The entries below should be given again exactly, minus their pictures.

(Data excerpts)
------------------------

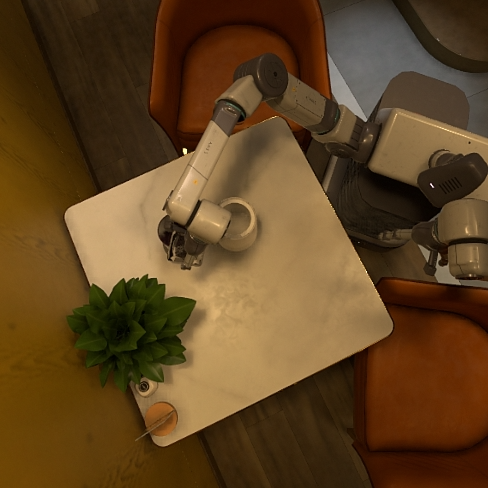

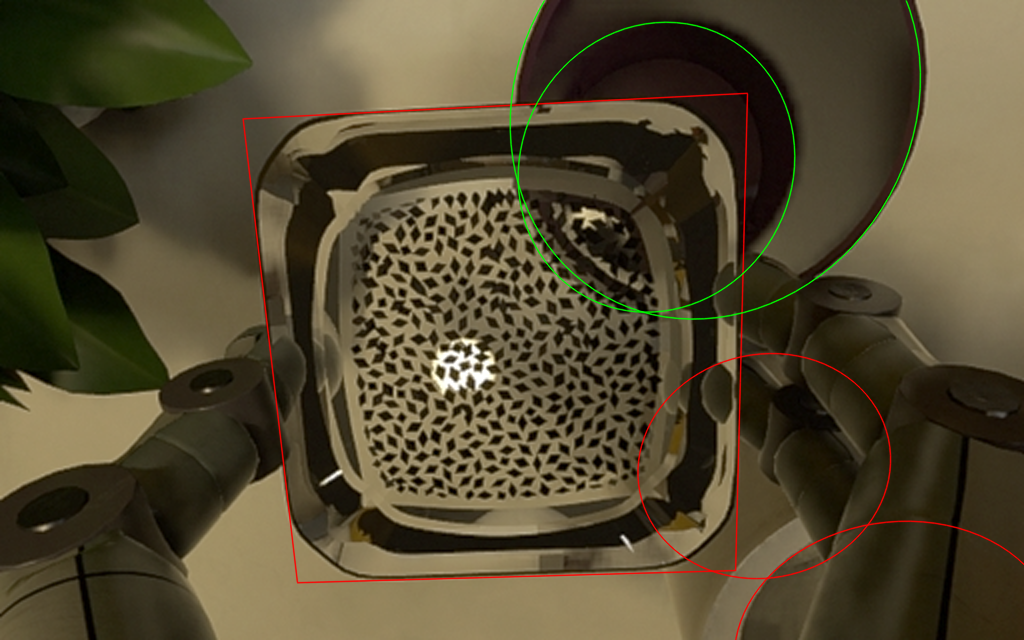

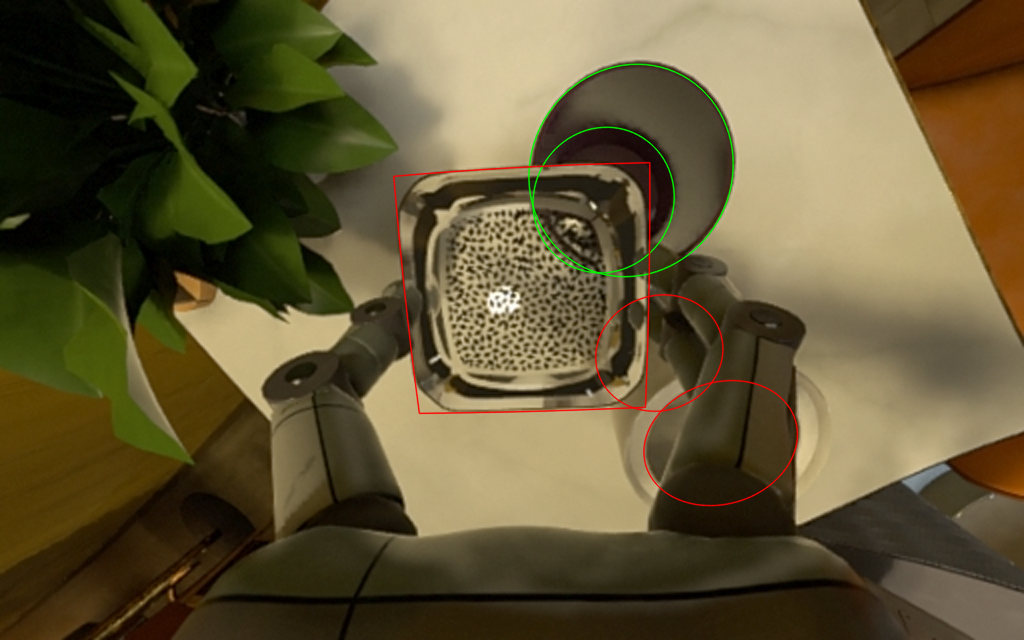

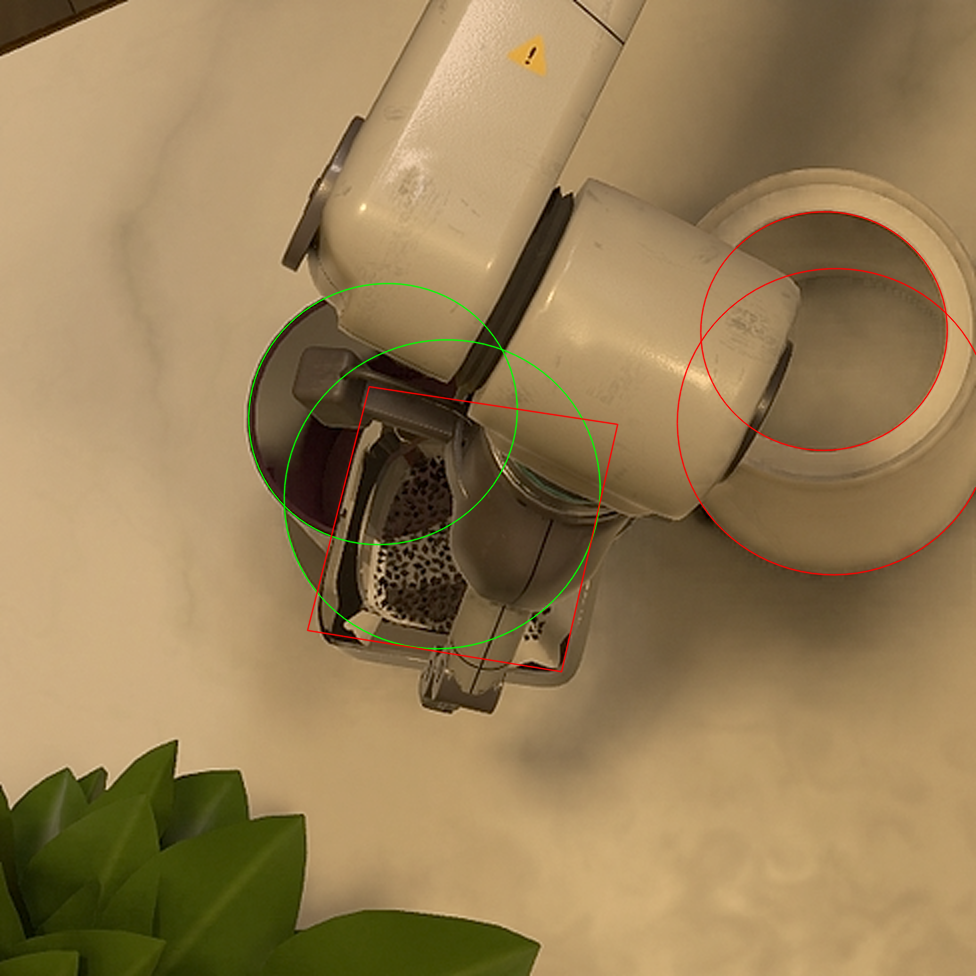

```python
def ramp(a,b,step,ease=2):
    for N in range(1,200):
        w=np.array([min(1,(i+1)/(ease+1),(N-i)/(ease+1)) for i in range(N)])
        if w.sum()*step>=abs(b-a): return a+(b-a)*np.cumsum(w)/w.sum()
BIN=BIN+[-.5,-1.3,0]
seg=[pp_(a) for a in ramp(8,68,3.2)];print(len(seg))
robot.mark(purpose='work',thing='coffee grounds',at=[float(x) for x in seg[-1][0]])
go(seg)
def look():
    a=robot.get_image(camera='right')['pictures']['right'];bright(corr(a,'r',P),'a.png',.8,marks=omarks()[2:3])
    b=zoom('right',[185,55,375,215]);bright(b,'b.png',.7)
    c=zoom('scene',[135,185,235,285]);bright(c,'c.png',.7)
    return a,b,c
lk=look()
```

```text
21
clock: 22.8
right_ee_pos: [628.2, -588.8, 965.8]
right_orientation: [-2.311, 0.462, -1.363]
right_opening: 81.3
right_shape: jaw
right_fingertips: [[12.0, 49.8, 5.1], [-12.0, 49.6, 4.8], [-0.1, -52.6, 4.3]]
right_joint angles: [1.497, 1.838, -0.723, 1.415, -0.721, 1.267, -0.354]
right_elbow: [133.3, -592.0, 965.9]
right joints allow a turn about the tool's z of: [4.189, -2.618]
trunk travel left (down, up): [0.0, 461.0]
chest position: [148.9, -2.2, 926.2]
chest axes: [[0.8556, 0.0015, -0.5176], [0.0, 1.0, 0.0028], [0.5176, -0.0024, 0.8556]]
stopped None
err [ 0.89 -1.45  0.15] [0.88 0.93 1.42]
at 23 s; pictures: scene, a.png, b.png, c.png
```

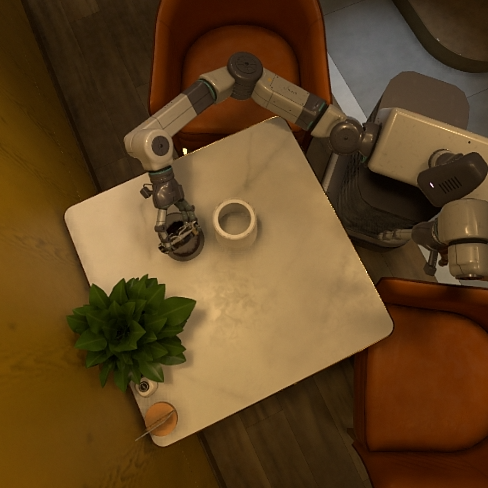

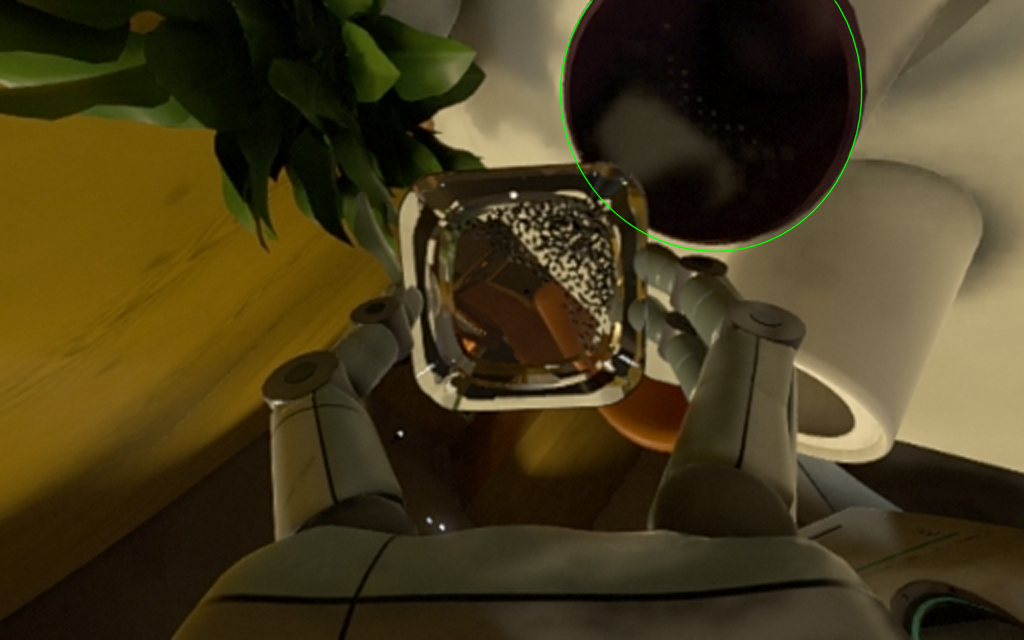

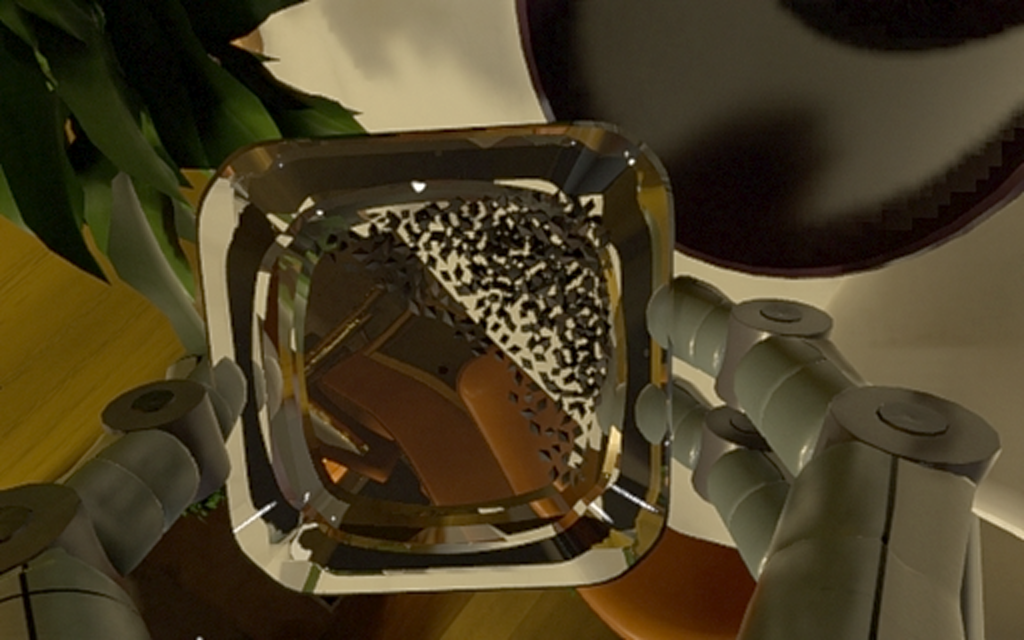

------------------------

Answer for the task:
```python
def ramp(a,b,step,ease=2):
    for N in range(1,200):
        w=np.array([min(1,(i+1)/(ease+1),(N-i)/(ease+1)) for i in range(N)])
        if w.sum()*step>=abs(b-a): return a+(b-a)*np.cumsum(w)/w.sum()
BIN=BIN+[-.5,-1.3,0]
seg=[pp_(a) for a in ramp(8,68,3.2)];print(len(seg))
robot.mark(purpose='work',thing='coffee grounds',at=[float(x) for x in seg[-1][0]])
go(seg)
def look():
    a=robot.get_image(camera='right')['pictures']['right'];bright(corr(a,'r',P),'a.png',.8,marks=omarks()[2:3])
    b=zoom('right',[185,55,375,215]);bright(b,'b.png',.7)
    c=zoom('scene',[135,185,235,285]);bright(c,'c.png',.7)
    return a,b,c
lk=look()
```

```text
21
clock: 22.8
right_ee_pos: [628.2, -588.8, 965.8]
right_orientation: [-2.311, 0.462, -1.363]
right_opening: 81.3
right_shape: jaw
right_fingertips: [[12.0, 49.8, 5.1], [-12.0, 49.6, 4.8], [-0.1, -52.6, 4.3]]
right_joint angles: [1.497, 1.838, -0.723, 1.415, -0.721, 1.267, -0.354]
right_elbow: [133.3, -592.0, 965.9]
right joints allow a turn about the tool's z of: [4.189, -2.618]
trunk travel left (down, up): [0.0, 461.0]
chest position: [148.9, -2.2, 926.2]
chest axes: [[0.8556, 0.0015, -0.5176], [0.0, 1.0, 0.0028], [0.5176, -0.0024, 0.8556]]
stopped None
err [ 0.89 -1.45  0.15] [0.88 0.93 1.42]
at 23 s; pictures: scene, a.png, b.png, c.png
```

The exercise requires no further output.